Abaküs Yazılım
20. Hukuk Dairesi
Esas No: 2017/369
Karar No: 2017/5457

Yargıtay 20. Hukuk Dairesi 2017/369 Esas 2017/5457 Karar Sayılı İlamı

20. Hukuk Dairesi         2017/369 E.  ,  2017/5457 K.

    "İçtihat Metni"

    MAHKEMESİ :Asliye Hukuk Mahkemesi


    Taraflar arasındaki davanın yapılan duruşması sonunda kurulan hükmün Yargıtayca incelenmesi davacı vekili ve davalı ... vekili tarafından istenilmekle, süresinde olduğu anlaşılan temyiz dilekçelerinin kabulüne karar verildikten sonra dosya incelendi, gereği düşünüldü:

    K A R A R

    Davacı vekili 30.06.2014 tarihli dilekçe ile; müvekkilinin kayden maliki olduğu ... ilçesi ... köyünde bulunan 1188 ve 1201 parsel sayılı taşınmazlarının kıyıda kaldığı gerekçesiyle bedelsiz olarak hükmen tapularının iptaline karar verildiğini, temyiz incelemesinden geçerek kesinleştiğini, tapuların iptal edilmesi sebebiyle zararın oluştuğunu ileri sürerek fazlaya ilişkin haklarını saklı tutup şimdilik 15.000 TL tazminatın yasal faiziyle birlikte ...den tahsiline karar verilmesi istemiyle dava açmıştır.
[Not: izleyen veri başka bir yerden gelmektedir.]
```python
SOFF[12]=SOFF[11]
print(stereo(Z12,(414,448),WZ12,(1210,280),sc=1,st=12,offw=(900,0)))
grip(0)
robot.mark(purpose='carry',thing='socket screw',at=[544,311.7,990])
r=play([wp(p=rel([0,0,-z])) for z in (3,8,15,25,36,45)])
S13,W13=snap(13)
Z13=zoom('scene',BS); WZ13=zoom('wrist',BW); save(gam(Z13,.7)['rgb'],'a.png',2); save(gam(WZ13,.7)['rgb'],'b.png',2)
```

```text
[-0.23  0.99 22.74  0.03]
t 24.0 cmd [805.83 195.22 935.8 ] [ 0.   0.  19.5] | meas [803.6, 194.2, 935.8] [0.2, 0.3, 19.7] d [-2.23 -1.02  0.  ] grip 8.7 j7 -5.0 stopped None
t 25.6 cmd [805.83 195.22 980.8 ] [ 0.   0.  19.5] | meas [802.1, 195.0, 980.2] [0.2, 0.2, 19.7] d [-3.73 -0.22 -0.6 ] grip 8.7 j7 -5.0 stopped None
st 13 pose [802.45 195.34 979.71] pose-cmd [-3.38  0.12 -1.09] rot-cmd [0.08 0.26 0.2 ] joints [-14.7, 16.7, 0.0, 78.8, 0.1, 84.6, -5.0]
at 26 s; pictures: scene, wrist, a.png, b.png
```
Daha sonra 11.03.2015 tarihinde harçlandırılmış ıslah dilekçesiyle toplam 23.625 TL tazminat istemiştir.
    Davalı ...; çekişmeli taşınmazın kıyı kenar çizgisi içinde kaldığından tazminat istenemeyeceğini, istenilen tazminat miktarınında fahiş olduğunu belirterek davanın reddini savunmuştur.
    Mahkemece; tapu sicilinin doğru tutulmadığından TMK"nın 1007. maddesi uyarınca ...nin kusursuz sorumluluğunun bulunduğu gerekçesiyle davanın kabulüne, 15.000 TL"nin dava tarihinden, 8.625 TL"nin ıslah tarihinden itibaren işleyecek yasal faiziyle birlikte davalıdan alınarak davacıya ödenmesine karar verilmiş, hüküm davacı vekili ve davalı ... vekili tarafından temyiz edilmiştir.
    Dava, tapu kaydının mahkeme kararı ile iptal edilmesi nedeniyle uğranılan zararın, 4721 sayılı TMK"nın 1007. maddesi uyarınca tazmini istemine ilişkindir.
    1- Hüküm davacı vekili tarafından katılma yoluyla süresinde temyiz edilmiş ise de 05.01.2017 havale tarihli dilekçe ile temyiz isteğinden vazgeçtiğine, vekaletnamesinde de temyizden vazgeçme yetkisi bulunduğuna göre davacı vekilinin temyiz dilekçesinin reddine karar vermek gerekmiştir.
    2-Davalı ... vekilinin temyiz itirazlarına gelince; Mahkemece yapılan inceleme ve araştırma hükme yeterli değildir. Dosya içeriği ve toplanan delillerden; 1982 yılında yapılan kadastro sırasında ... ili ... ilçesi ... köyü 604 parsel sayılı 306.000 m2 yüzölçümündeki taşınmazın tapu kaydı uygulanarak tarla cinsi ile İnayet Arıkan ve müşterekleri adlarına tespit edildiği, itiraz üzerine Kadastro Komisyonunca 1888, 1201 ve dava dışı parsellere ayrıldığı, 1188 ve 1201 sayılı sırasıyla 330 m2 - 345 m2 yüzölçümlü taşınmazların tarla cinsi ile davacı adına tescil edildiği, ... tarafından açılan dava sonucu ... Asliye Hukuk Mahkemesinin 2012/268 E-2013/47 K sayılı ilamıyla 1888 ve 1201 parsellerin kıyı kenar çizgisi içinde kaldığı gerekçesiyle tapu kayıtlarının iptaline, sicilden terkinine karar verildiği, temyiz incelemesinden geçerek 09.09.2013 tarihinde kesinleştiği anlaşılmaktadır.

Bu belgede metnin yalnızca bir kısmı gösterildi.